Anggota Ombudsman RI, Robert Na Endi Jaweng, mengungkapkan hasil Rapid Assessment atau Kajian Cepat mengenai akuntabilitas pelayanan publik dalam peristiwa tersebut menunjukkan bahwa risiko keselamatan di Perlintasan Sebidang Ampera (JPL 86) sebenarnya telah lama diketahui. Namun, berbagai pihak dinilai belum mengambil langkah mitigasi yang memadai.

"Keselamatan adalah prinsip yang tidak bisa ditawar dalam penyelenggaraan pelayanan publik. Kebijakan, perencanaan, hingga penganggaran harus menempatkan perlindungan masyarakat sebagai prioritas utama," kata Robert dalam konferensi pers di Kantor Ombudsman RI, Jakarta Selatan, Rabu (1/7/2026).

Kajian tersebut disusun melalui observasi lapangan, wawancara dengan korban dan keluarga korban, permintaan keterangan kepada instansi terkait, telaah regulasi, hingga pencocokan data dari berbagai sumber independen. Ombudsman menelaah penyelenggaraan pelayanan publik pada tiga tahapan, yakni sebelum kejadian, saat kejadian, dan setelah kejadian.

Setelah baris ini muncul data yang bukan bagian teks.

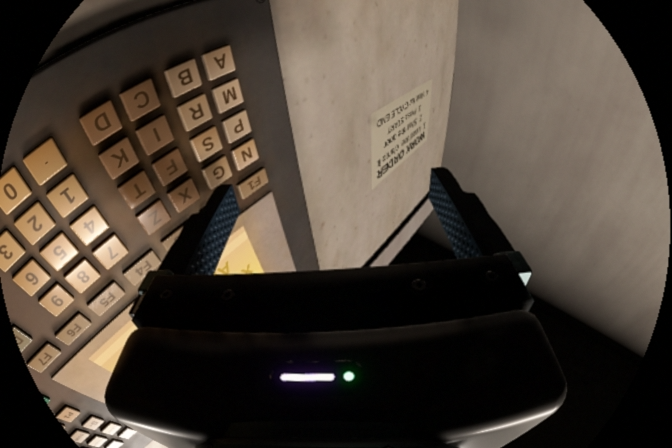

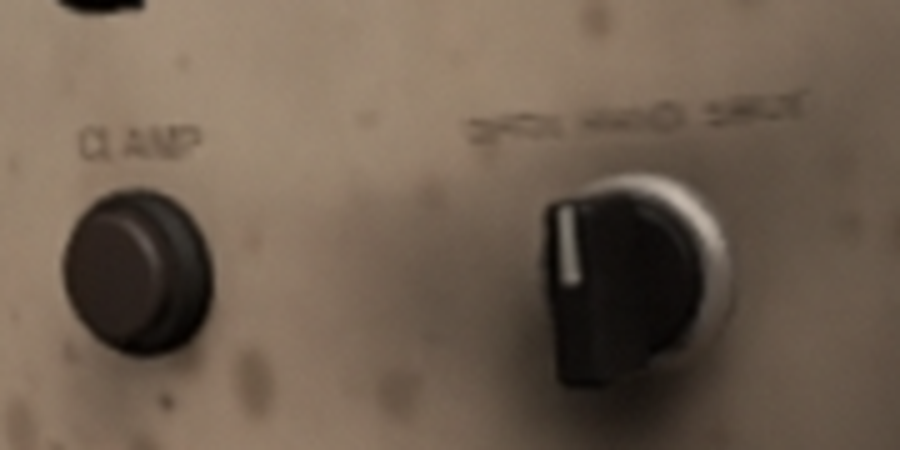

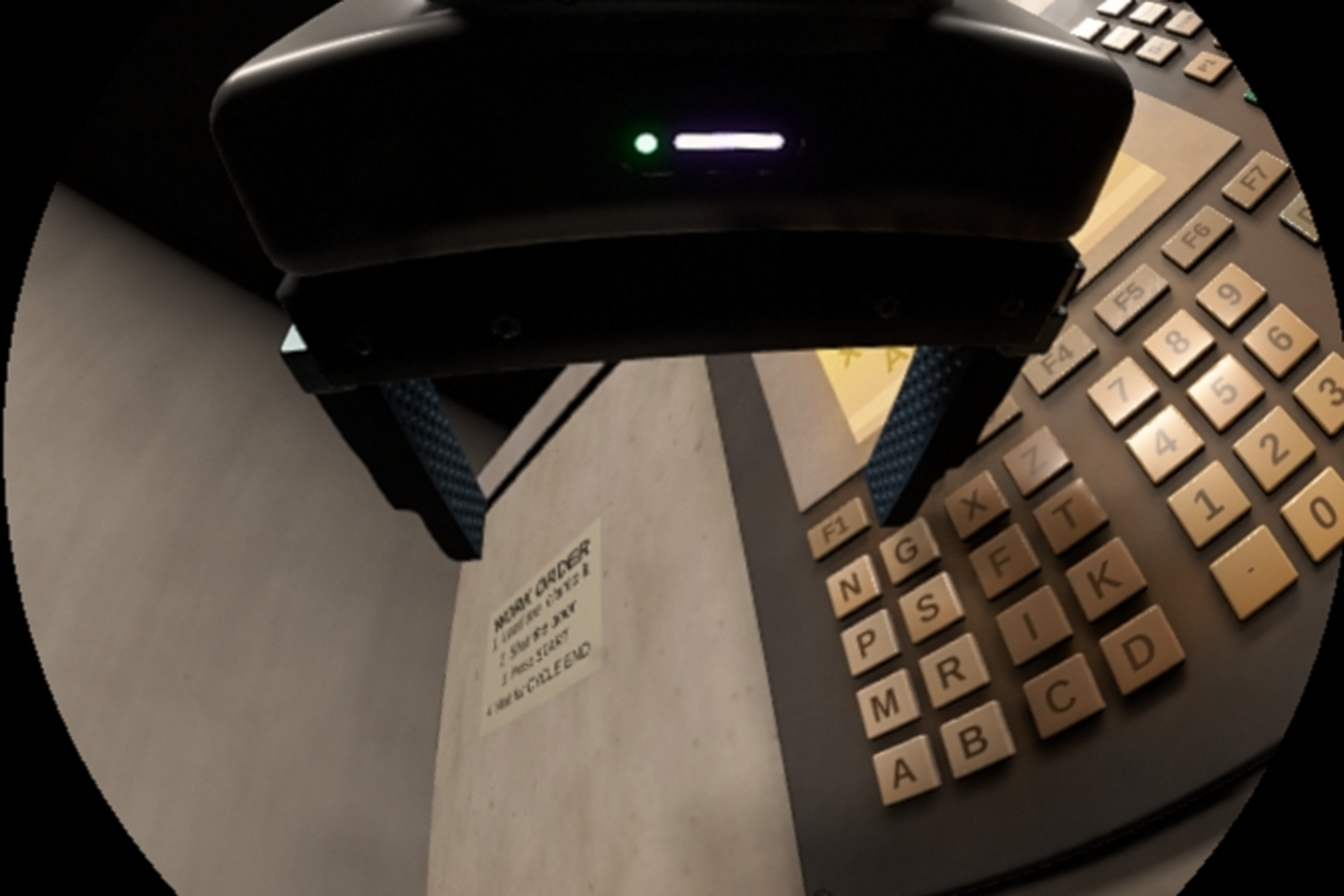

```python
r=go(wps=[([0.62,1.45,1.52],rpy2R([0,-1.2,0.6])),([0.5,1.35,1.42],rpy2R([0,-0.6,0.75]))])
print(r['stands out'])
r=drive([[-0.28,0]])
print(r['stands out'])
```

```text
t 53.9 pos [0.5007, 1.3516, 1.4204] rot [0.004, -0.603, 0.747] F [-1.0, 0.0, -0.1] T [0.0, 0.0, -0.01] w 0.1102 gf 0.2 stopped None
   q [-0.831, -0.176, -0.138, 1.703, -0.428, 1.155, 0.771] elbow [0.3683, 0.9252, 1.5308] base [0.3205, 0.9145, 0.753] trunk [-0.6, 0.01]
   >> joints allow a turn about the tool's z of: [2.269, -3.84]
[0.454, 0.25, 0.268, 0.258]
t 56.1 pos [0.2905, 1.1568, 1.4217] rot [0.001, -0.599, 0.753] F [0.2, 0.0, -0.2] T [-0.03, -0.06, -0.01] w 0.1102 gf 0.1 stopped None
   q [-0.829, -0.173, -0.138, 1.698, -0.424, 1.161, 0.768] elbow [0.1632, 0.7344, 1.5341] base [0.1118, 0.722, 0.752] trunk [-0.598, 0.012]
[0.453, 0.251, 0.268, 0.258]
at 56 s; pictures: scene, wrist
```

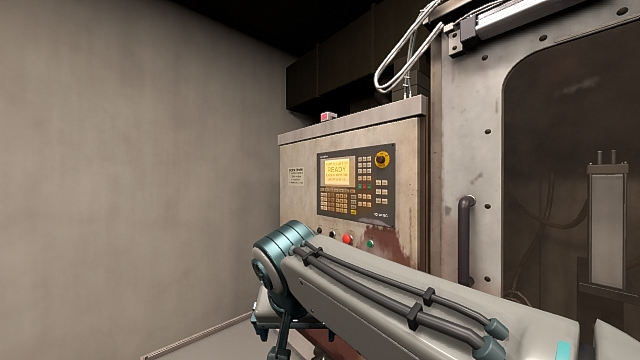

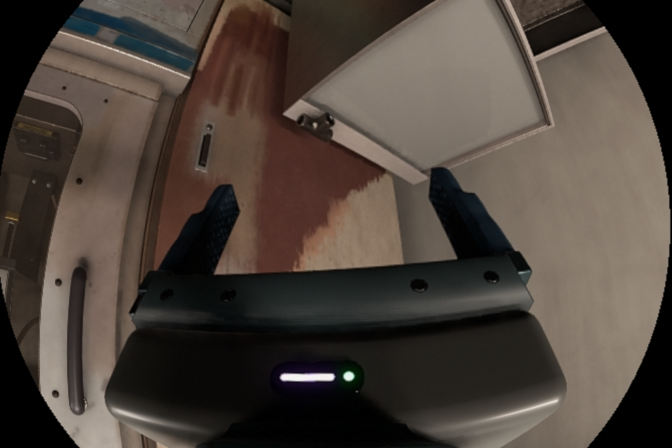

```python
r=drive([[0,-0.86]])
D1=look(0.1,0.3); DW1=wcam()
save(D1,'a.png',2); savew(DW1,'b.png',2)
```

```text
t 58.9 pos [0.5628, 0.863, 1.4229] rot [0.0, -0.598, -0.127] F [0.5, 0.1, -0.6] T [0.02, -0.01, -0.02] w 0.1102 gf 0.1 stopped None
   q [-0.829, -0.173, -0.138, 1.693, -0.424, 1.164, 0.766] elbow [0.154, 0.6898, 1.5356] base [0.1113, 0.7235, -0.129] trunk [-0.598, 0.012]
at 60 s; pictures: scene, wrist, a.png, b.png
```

Hasil kajian menunjukkan persoalan paling mendasar berada pada fase pra-kejadian. Meski merupakan perlintasan resmi dengan tingkat aktivitas masyarakat yang tinggi, Perlintasan Ampera belum dilengkapi palang pintu maupun petugas penjaga resmi. Selama ini pengamanan hanya dilakukan secara swadaya oleh warga sekitar.

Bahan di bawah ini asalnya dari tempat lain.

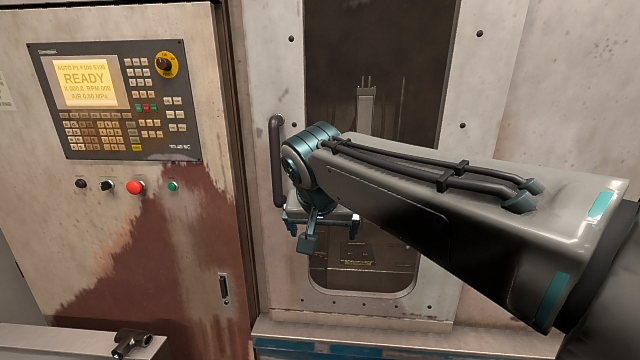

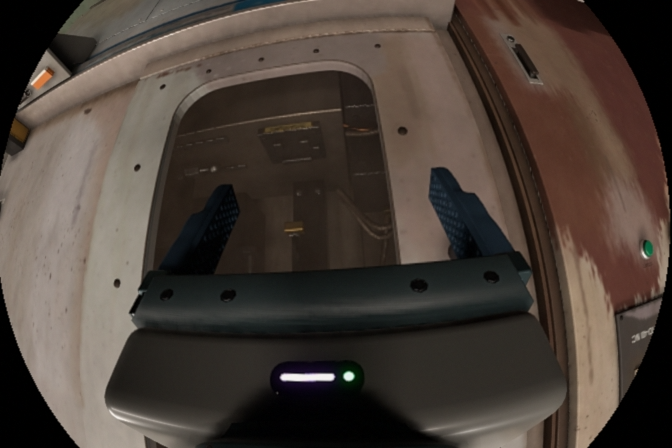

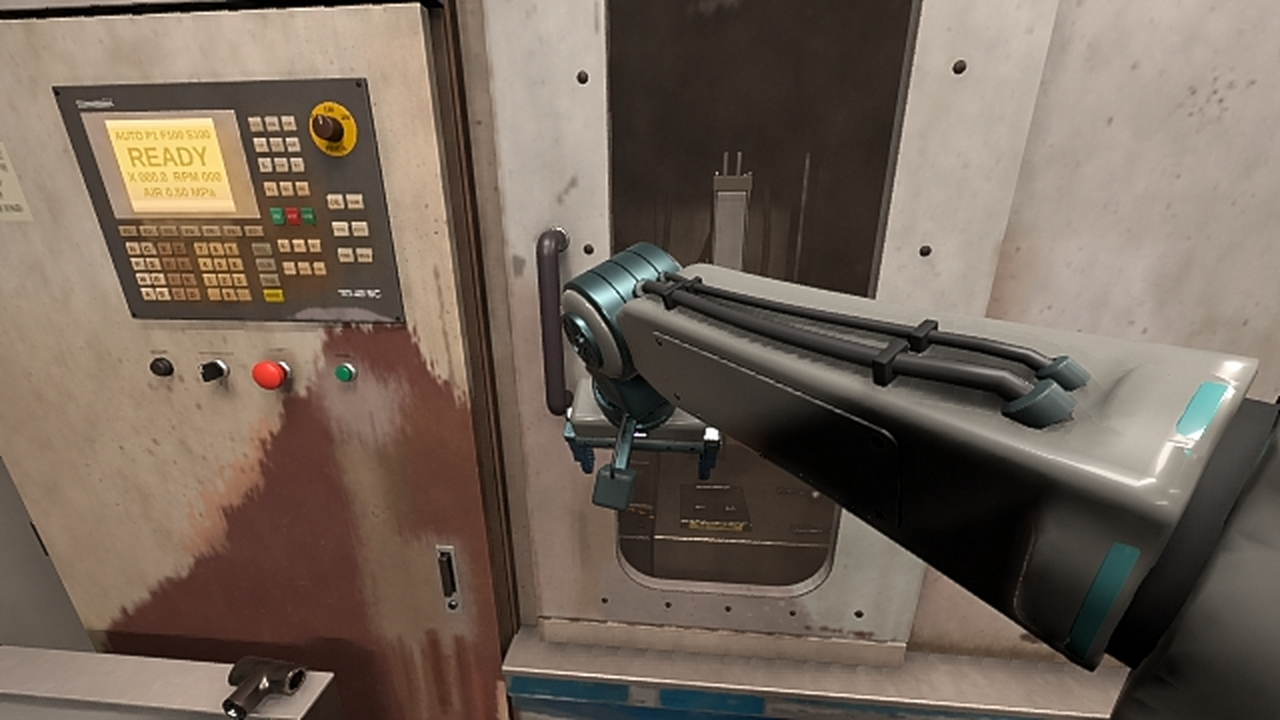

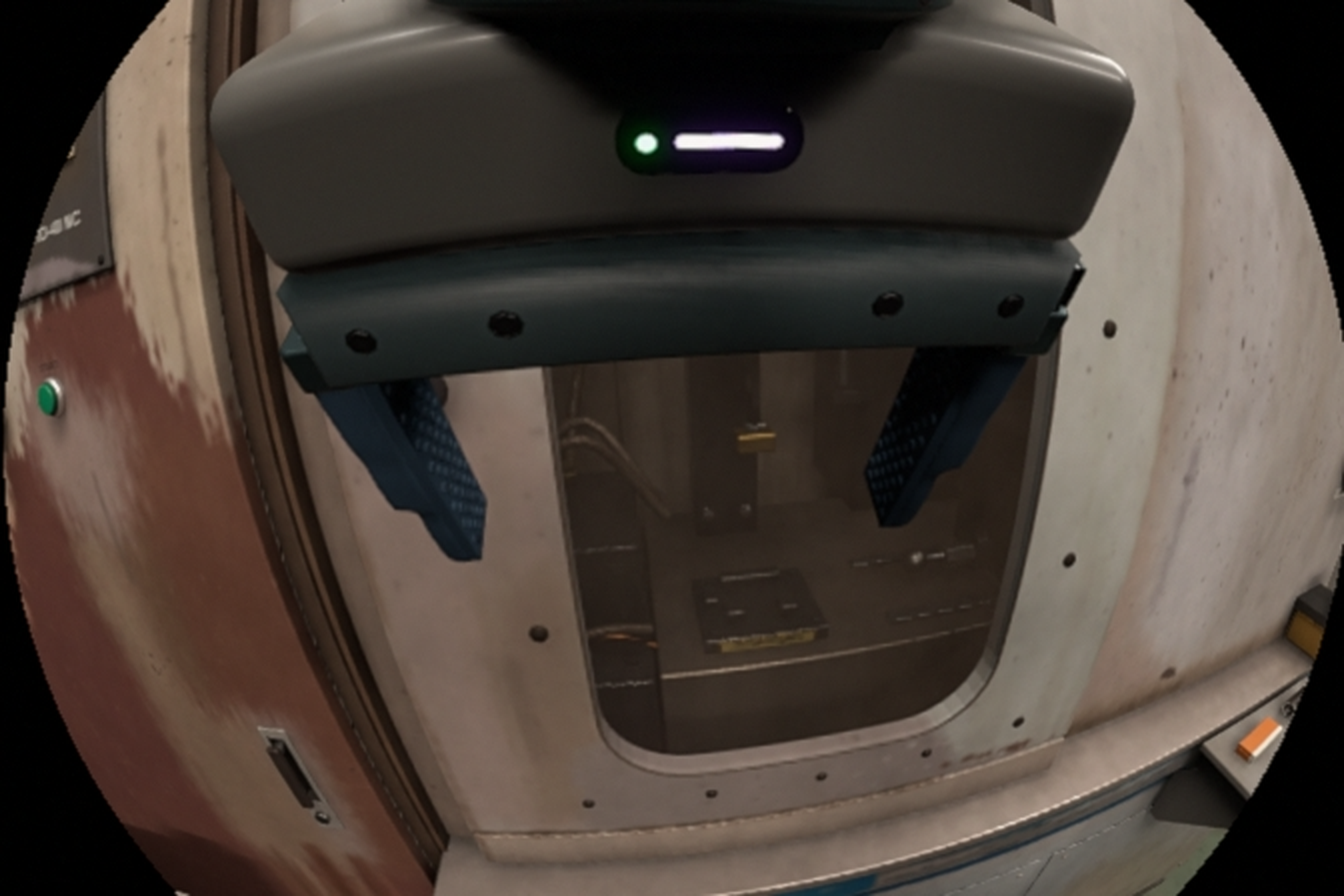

Ombudsman juga menemukan bahwa kebutuhan peningkatan keselamatan di lokasi tersebut sebenarnya telah lama diketahui berbagai instansi. Namun, tindak lanjut tidak berjalan optimal akibat lemahnya koordinasi antarinstansi, belum sinkronnya perencanaan dan penganggaran, keterbatasan prioritas pembiayaan, hingga persoalan sosial terkait akses mobilitas masyarakat.

Menurut Ombudsman, pola persoalan tersebut bukan kasus yang berdiri sendiri. Temuan ini serupa dengan Kajian Sistemik Ombudsman tahun 2017 mengenai keselamatan perlintasan sebidang di Pulau Jawa. Berbagai rekomendasi yang telah disampaikan sejak hampir satu dekade lalu dinilai belum diimplementasikan secara konsisten.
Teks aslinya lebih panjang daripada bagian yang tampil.